Atomic-scale investigation of a new phase transformation process in TiO2 nanofibers

Abstract

Crystallography of phase transformation combining transmission electron microscopy (TEM) with in situ heating techniques and X-ray diffraction (XRD) can provide critical information regarding solid-state phase transitions and the transition-induced interfaces in TiO₂ nanomaterials theoretically and experimentally. Two types of reduced titanium oxides (Ti₃O₅, Ti₆O₁₁) are found during ex situ and in situ heating of TiO₂ (B) nanofibers with a specific morphology of the {100} single form (SF) in air and vacuum.

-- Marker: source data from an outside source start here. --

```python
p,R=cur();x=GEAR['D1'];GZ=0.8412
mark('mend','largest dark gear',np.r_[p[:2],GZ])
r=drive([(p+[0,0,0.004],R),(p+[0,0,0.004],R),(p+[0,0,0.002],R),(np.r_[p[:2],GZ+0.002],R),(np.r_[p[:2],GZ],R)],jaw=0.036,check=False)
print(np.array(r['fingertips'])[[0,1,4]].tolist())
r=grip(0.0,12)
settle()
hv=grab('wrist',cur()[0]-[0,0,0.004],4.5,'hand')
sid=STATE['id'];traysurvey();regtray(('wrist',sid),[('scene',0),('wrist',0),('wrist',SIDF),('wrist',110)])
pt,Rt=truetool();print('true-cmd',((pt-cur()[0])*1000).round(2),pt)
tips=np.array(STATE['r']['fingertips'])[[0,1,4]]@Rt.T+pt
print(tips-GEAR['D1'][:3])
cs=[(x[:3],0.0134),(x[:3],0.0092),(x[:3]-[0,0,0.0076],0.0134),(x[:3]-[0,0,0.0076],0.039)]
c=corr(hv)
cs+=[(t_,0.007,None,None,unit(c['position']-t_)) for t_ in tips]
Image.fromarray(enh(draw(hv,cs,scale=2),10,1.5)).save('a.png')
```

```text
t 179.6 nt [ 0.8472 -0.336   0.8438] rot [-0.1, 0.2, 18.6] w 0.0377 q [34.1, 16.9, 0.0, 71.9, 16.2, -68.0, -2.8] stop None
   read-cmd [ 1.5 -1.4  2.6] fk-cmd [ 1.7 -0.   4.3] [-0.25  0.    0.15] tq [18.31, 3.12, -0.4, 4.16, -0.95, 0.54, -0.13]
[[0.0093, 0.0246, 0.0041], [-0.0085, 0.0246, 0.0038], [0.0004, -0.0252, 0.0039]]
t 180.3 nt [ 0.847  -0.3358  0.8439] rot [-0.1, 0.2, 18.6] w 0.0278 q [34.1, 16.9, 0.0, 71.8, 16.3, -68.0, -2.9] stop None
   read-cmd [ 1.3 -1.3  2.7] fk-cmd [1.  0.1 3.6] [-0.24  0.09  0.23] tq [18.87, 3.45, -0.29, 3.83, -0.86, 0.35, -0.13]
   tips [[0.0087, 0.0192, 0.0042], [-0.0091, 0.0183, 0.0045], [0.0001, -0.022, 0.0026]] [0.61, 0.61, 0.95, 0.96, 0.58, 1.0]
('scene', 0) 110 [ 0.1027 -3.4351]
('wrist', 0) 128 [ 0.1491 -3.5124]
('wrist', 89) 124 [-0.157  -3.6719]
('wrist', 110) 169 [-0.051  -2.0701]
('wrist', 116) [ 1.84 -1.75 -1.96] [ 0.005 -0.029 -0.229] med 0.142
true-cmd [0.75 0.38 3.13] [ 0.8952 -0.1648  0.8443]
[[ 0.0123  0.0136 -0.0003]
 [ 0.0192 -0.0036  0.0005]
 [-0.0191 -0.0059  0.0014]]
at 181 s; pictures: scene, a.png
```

The results indicate that the phase transformation process from TiO₂ (B) follows the TiO₂ (B) → Ti₃O₅ → Ti₆O₁₁ → anatase sequence for the nanofibers with the {100} SF. The occurrence of such a phase transition is selective to the morphology of TiO₂ (B) nanofibers. The corresponding orientation relationships (COR) between the four phases are revealed according to the TEM characterization. Four types of coherent interfaces, following the CORs are also found. They are TiO₂ (B)/Ti₃O₅, TiO₂ (B)/Ti₆O₁₁, Ti₆O₁₁/anatase and TiO₂ (B)/anatase respectively. The habit plane for the TiO₂ (B) to Ti₃O₅ transition is calculated as the {100}_TB by using the invariant line model. The detailed atomic transformation mechanism is elucidated based on the crystallographic features of the four phases.